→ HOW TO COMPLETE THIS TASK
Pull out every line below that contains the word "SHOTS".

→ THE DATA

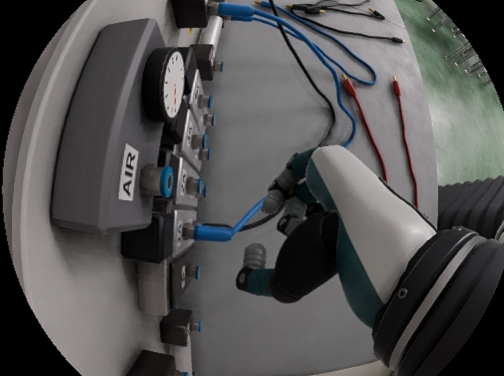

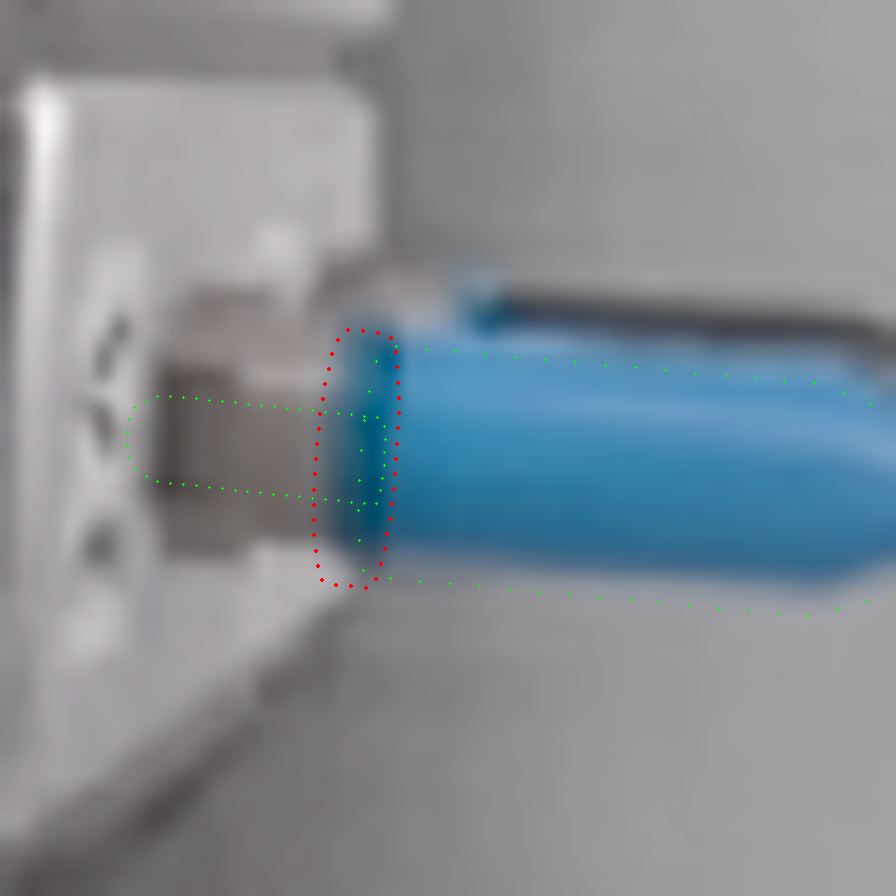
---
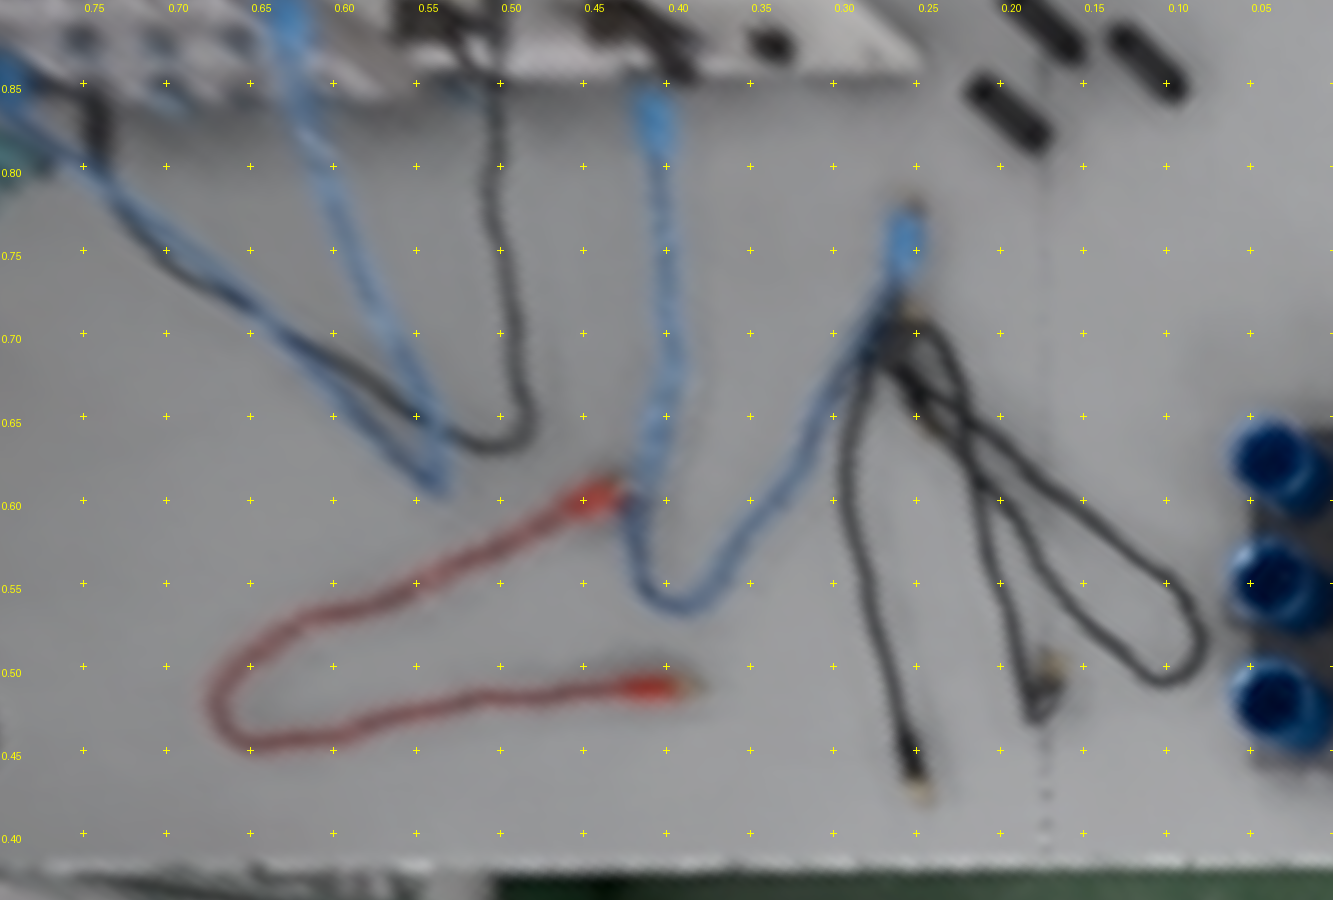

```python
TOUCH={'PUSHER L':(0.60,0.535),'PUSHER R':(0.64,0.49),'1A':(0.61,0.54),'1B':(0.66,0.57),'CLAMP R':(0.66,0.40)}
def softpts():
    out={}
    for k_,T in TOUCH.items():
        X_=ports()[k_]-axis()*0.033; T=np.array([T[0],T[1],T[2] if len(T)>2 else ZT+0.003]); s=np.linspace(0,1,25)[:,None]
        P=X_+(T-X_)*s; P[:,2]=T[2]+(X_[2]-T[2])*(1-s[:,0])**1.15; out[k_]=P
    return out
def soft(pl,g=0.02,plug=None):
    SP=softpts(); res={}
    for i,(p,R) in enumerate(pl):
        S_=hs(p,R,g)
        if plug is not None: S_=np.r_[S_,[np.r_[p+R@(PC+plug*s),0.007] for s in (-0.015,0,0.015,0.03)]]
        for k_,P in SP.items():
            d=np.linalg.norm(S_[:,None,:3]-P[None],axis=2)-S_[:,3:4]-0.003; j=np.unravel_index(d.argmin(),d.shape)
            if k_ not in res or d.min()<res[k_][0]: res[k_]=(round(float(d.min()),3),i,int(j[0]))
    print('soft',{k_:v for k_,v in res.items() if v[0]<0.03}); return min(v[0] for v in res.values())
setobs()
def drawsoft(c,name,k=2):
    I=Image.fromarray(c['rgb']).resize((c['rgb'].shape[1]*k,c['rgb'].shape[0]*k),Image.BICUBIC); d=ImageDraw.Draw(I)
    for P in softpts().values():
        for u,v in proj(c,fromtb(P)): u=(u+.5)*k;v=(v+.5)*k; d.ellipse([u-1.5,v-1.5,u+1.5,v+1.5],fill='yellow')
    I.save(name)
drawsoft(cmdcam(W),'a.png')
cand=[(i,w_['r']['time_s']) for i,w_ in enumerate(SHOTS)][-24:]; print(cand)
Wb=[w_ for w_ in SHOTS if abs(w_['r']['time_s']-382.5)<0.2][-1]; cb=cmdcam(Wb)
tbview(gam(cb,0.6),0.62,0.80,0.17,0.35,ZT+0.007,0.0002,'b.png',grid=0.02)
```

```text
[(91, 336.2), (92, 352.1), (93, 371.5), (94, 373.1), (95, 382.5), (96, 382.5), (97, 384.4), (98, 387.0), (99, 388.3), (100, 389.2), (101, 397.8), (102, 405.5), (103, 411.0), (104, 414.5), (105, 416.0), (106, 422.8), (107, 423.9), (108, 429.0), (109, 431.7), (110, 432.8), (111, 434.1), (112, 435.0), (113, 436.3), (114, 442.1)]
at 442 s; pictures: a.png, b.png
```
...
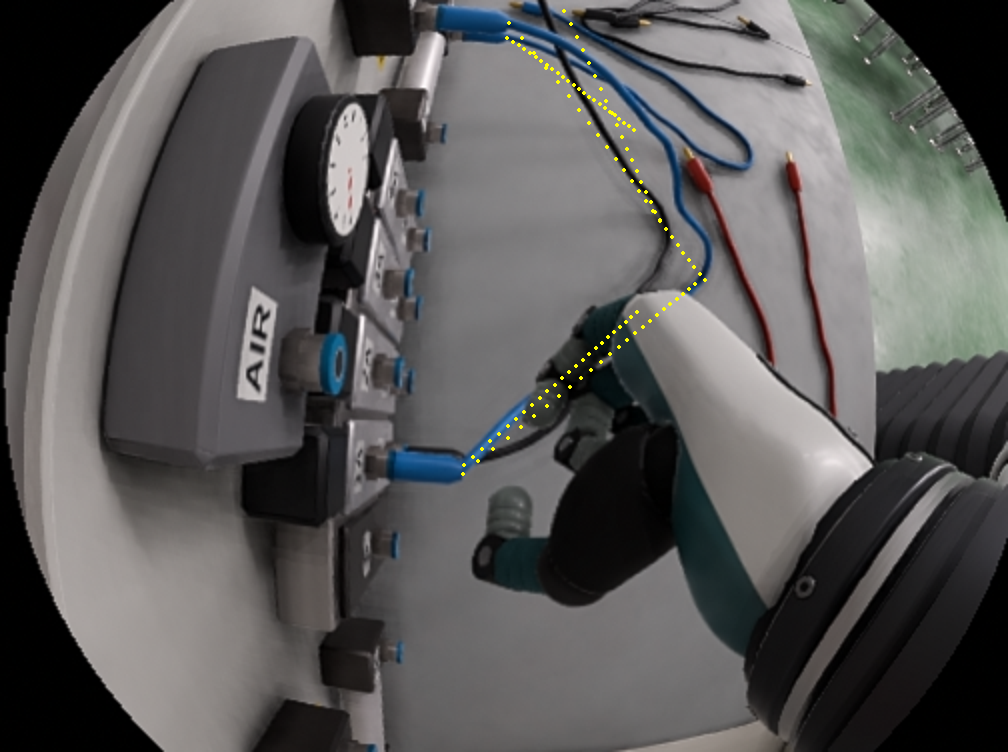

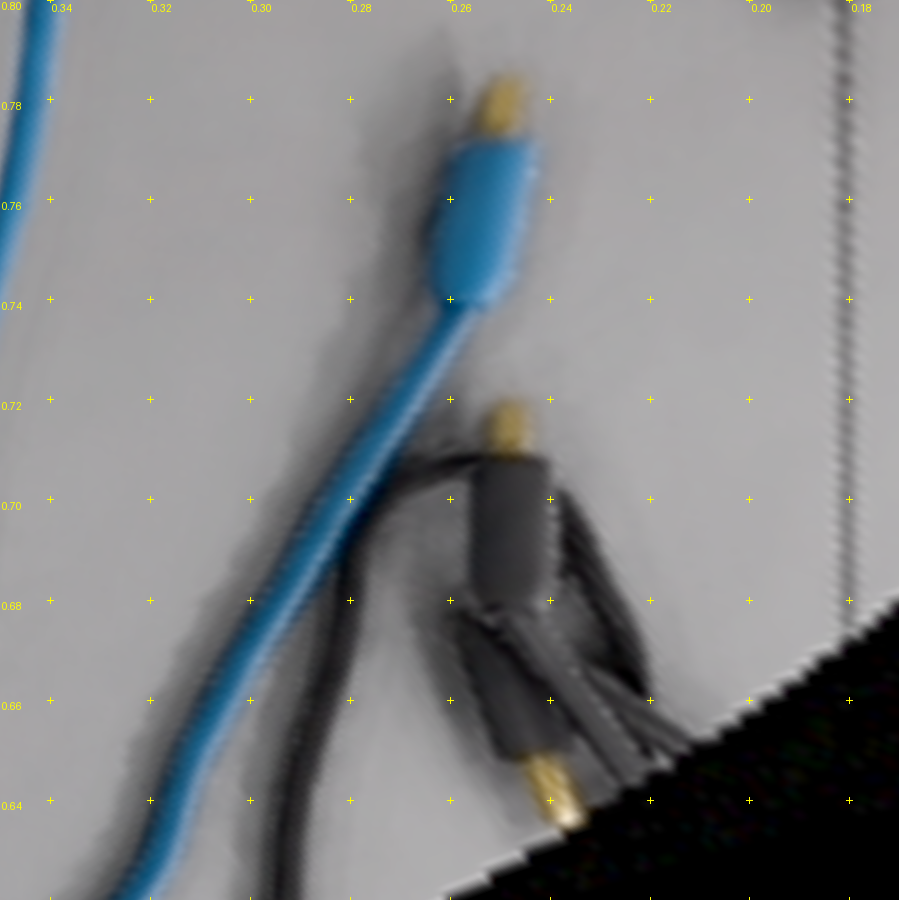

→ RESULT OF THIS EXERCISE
cand=[(i,w_['r']['time_s']) for i,w_ in enumerate(SHOTS)][-24:]; print(cand)
Wb=[w_ for w_ in SHOTS if abs(w_['r']['time_s']-382.5)<0.2][-1]; cb=cmdcam(Wb)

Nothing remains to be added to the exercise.